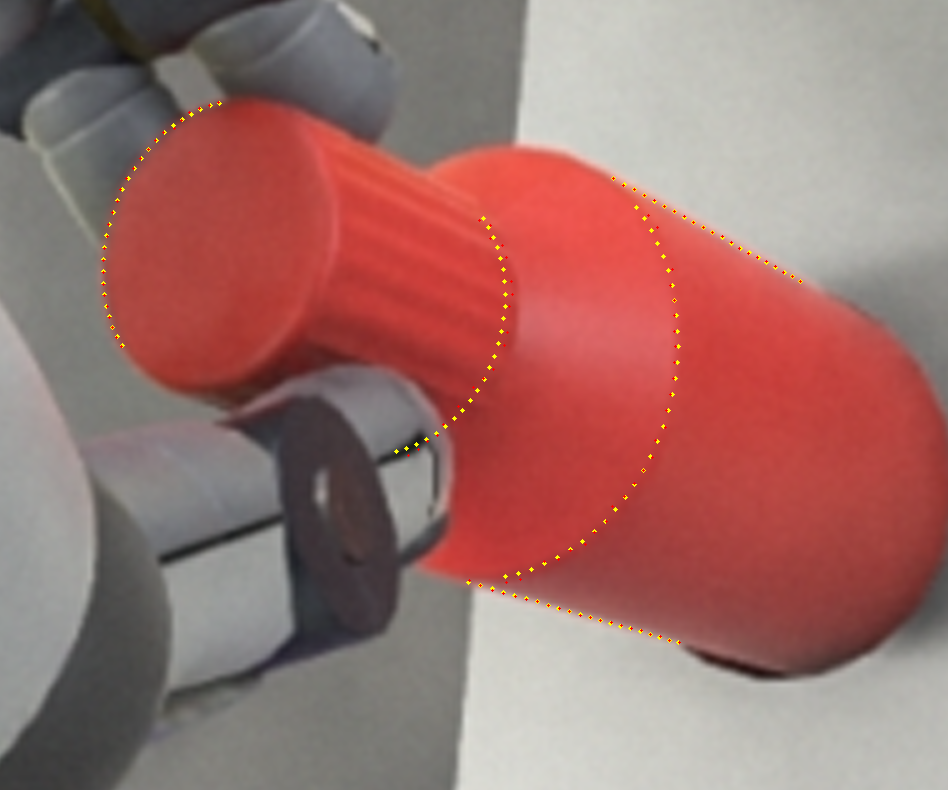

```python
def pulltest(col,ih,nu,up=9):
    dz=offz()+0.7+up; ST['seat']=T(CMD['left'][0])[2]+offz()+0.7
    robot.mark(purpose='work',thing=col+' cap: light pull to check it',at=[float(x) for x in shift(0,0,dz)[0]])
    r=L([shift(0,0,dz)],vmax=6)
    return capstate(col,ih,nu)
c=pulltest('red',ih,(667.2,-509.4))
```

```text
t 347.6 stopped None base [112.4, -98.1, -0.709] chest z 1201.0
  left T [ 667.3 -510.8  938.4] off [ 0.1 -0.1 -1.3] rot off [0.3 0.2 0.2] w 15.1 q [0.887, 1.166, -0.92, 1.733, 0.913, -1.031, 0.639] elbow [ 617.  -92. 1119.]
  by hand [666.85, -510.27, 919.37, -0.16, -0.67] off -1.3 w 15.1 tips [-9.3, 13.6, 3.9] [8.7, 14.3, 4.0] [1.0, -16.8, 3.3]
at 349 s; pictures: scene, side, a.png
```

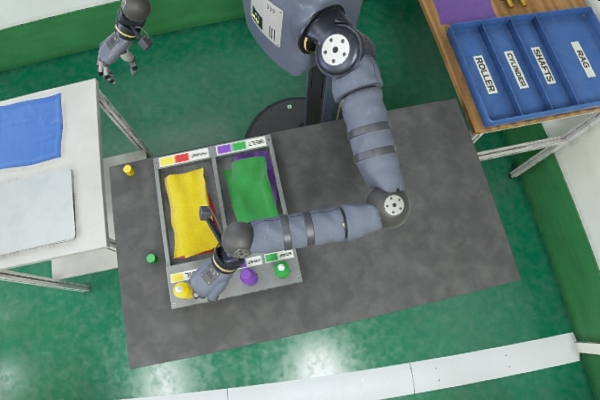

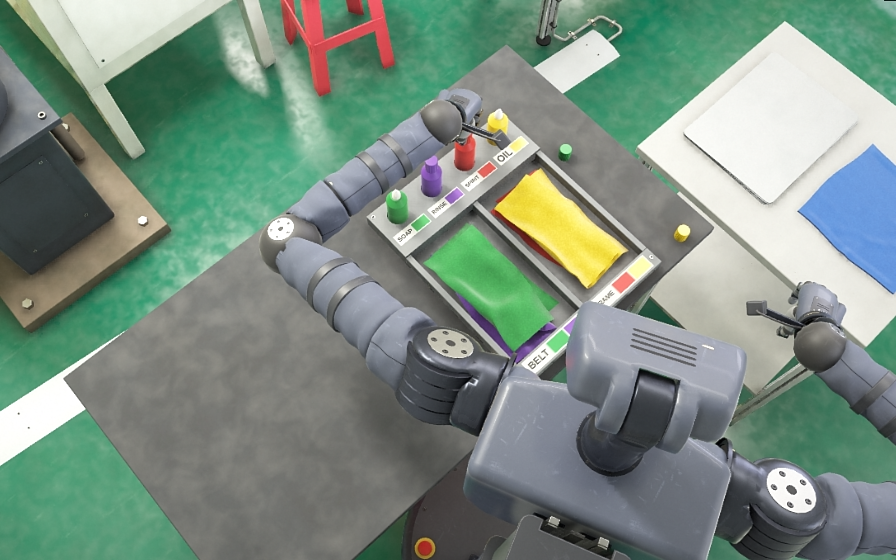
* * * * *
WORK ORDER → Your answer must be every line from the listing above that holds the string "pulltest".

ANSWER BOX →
def pulltest(col,ih,nu,up=9):
c=pulltest('red',ih,(667.2,-509.4))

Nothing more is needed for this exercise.